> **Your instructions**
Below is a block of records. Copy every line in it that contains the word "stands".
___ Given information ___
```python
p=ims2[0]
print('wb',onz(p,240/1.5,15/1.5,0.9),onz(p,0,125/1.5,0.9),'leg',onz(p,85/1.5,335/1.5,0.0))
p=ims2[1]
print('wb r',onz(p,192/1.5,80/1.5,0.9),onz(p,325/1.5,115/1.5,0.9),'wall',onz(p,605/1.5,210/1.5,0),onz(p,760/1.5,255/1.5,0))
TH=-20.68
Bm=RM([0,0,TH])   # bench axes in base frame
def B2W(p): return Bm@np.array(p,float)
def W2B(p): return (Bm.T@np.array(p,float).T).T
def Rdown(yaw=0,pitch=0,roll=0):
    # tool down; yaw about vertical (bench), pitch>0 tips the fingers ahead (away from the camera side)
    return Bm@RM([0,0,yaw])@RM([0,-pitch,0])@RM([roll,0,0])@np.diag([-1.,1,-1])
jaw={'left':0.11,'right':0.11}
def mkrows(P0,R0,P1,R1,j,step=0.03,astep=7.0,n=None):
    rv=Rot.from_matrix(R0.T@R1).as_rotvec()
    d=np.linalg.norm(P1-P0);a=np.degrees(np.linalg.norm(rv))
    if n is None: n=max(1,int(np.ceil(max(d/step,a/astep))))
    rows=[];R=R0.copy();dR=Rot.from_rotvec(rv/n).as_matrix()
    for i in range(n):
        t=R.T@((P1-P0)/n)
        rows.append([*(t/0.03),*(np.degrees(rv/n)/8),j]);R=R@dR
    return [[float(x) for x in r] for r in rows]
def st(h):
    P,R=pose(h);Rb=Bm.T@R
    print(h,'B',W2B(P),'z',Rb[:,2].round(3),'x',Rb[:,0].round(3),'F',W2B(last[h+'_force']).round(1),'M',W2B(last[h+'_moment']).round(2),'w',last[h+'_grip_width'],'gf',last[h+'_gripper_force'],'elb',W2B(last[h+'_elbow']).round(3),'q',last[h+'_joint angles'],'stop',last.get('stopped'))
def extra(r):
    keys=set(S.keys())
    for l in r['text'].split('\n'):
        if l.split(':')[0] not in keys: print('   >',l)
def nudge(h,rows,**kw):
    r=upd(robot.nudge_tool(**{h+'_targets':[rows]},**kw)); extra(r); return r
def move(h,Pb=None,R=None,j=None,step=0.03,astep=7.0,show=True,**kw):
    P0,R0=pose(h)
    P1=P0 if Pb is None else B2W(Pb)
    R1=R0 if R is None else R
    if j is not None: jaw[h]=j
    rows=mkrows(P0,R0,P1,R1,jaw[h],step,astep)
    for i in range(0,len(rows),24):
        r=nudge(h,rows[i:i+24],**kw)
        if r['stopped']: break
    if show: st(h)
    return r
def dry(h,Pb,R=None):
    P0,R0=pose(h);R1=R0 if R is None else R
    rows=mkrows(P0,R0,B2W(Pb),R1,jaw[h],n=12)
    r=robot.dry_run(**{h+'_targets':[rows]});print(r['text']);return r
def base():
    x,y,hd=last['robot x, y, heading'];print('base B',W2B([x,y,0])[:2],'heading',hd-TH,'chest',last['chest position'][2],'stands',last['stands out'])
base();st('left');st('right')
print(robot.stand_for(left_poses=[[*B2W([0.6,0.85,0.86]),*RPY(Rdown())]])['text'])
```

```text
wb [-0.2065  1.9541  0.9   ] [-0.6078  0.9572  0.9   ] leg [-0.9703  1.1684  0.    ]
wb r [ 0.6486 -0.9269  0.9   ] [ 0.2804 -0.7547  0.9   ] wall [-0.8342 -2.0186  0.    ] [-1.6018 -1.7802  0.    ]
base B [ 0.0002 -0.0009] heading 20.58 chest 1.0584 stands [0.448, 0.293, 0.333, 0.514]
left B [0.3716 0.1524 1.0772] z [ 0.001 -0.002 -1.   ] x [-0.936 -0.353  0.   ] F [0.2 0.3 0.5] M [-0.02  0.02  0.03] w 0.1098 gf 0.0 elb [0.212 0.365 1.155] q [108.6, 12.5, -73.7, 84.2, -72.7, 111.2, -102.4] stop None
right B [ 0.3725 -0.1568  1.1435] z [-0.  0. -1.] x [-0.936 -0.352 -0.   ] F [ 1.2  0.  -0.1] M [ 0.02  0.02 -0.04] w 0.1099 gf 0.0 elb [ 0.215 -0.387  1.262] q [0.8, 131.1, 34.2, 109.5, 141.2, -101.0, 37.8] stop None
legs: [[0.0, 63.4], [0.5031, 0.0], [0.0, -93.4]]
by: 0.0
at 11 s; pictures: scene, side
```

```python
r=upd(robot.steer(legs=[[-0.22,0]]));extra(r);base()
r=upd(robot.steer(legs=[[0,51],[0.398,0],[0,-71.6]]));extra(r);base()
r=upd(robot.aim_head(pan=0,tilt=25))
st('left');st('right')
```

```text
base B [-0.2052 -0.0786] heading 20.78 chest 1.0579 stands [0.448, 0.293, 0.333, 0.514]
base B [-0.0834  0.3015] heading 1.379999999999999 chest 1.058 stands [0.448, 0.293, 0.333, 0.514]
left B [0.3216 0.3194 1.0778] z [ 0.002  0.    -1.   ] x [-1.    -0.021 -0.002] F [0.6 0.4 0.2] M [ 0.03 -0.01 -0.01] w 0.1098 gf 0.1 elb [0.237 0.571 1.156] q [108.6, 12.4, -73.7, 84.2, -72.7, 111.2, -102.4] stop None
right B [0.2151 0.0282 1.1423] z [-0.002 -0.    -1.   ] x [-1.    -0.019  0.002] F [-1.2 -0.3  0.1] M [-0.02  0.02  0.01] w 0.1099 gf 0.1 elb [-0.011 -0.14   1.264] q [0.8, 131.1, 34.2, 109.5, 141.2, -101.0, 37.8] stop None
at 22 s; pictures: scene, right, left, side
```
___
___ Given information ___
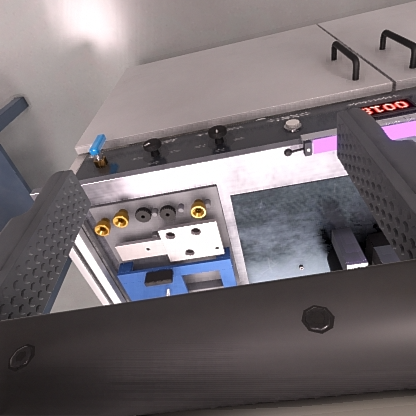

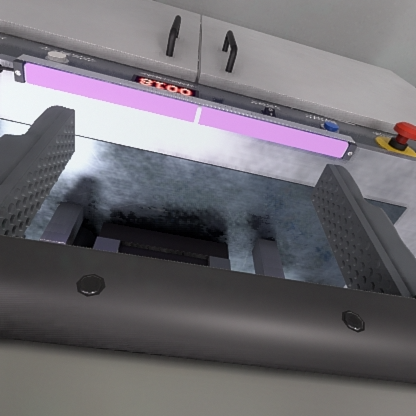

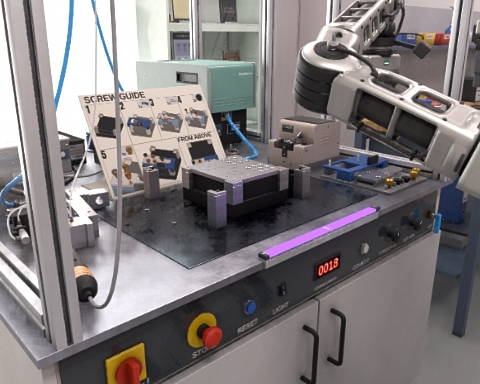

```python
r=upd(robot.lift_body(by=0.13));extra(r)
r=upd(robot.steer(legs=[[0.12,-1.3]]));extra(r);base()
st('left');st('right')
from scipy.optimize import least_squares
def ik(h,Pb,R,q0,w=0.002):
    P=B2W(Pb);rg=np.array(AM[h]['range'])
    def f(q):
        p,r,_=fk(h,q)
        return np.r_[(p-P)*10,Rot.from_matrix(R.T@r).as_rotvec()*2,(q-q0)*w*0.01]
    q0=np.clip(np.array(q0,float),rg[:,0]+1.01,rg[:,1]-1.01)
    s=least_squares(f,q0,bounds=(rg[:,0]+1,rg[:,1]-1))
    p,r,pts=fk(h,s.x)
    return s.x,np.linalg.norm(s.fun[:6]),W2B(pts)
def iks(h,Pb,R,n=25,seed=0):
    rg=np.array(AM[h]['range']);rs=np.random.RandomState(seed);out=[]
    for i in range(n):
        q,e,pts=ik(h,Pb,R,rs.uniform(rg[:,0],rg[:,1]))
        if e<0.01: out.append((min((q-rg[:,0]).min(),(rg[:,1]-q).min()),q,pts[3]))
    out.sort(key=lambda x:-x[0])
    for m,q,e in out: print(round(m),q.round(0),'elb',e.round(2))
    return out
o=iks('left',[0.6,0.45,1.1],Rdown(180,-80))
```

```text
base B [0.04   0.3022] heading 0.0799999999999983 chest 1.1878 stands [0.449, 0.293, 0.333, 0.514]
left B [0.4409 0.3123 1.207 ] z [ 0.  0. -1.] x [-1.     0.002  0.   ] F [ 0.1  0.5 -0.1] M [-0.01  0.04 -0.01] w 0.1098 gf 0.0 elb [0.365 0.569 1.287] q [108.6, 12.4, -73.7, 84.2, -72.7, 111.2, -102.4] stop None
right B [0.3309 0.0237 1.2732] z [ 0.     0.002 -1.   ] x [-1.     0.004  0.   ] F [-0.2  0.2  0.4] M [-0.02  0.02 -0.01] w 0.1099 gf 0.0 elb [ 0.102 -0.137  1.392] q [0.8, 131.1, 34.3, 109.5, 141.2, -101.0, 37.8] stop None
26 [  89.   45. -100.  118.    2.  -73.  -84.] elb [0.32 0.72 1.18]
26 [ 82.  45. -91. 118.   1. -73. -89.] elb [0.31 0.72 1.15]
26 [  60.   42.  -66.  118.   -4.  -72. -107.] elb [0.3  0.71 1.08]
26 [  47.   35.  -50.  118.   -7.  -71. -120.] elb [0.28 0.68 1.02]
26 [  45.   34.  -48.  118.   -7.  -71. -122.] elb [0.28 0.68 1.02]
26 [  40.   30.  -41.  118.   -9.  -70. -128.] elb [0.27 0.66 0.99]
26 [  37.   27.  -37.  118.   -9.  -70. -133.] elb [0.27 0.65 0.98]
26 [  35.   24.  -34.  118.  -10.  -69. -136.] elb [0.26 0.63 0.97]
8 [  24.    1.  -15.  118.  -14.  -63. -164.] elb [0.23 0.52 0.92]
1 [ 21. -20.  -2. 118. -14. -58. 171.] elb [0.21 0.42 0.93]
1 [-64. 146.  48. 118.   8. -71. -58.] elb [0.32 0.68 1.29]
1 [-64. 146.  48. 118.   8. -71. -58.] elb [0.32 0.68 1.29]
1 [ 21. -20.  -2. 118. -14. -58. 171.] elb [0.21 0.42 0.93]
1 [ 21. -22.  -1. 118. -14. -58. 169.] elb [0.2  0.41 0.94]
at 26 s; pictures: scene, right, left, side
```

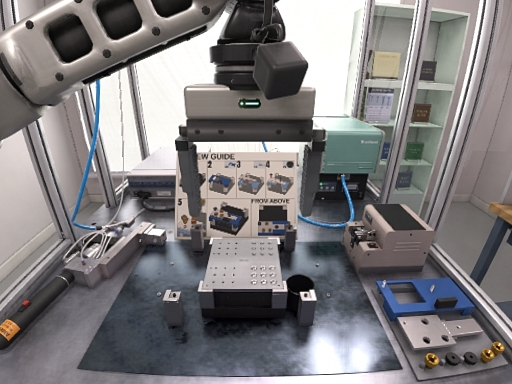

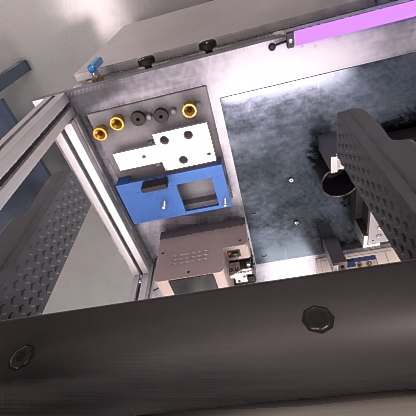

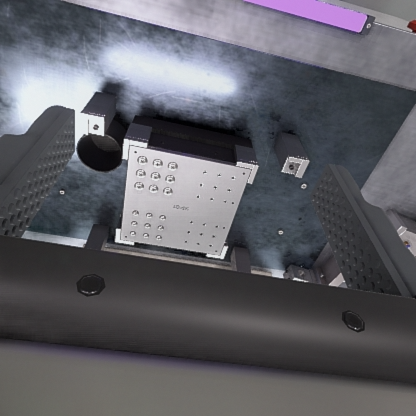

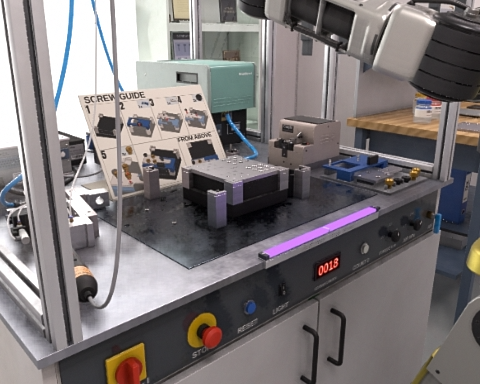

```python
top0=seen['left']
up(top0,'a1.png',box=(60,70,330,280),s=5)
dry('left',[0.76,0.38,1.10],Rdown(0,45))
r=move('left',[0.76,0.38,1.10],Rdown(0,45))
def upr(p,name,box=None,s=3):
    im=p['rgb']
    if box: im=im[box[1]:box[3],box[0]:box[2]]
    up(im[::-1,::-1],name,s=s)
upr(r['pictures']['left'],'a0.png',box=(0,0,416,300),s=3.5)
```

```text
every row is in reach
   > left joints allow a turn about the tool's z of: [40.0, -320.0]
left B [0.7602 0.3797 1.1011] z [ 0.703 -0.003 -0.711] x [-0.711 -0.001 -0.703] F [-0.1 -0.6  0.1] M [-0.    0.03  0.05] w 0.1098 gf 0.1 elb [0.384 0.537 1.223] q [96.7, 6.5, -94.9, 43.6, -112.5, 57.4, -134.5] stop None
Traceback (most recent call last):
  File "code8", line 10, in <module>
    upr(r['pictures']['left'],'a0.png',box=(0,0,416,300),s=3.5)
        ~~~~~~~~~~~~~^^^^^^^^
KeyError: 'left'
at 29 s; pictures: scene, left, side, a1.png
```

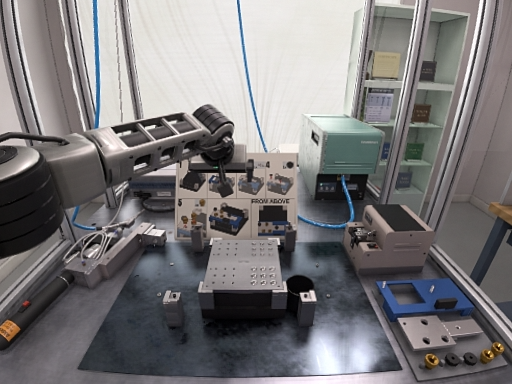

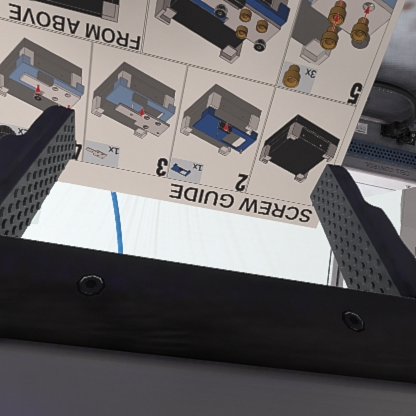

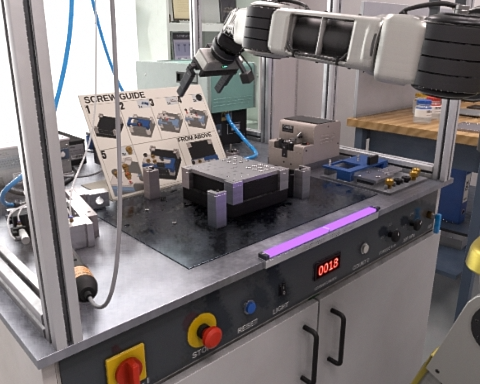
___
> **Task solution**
    x,y,hd=last['robot x, y, heading'];print('base B',W2B([x,y,0])[:2],'heading',hd-TH,'chest',last['chest position'][2],'stands',last['stands out'])
base B [ 0.0002 -0.0009] heading 20.58 chest 1.0584 stands [0.448, 0.293, 0.333, 0.514]
base B [-0.2052 -0.0786] heading 20.78 chest 1.0579 stands [0.448, 0.293, 0.333, 0.514]
base B [-0.0834  0.3015] heading 1.379999999999999 chest 1.058 stands [0.448, 0.293, 0.333, 0.514]
base B [0.04   0.3022] heading 0.0799999999999983 chest 1.1878 stands [0.449, 0.293, 0.333, 0.514]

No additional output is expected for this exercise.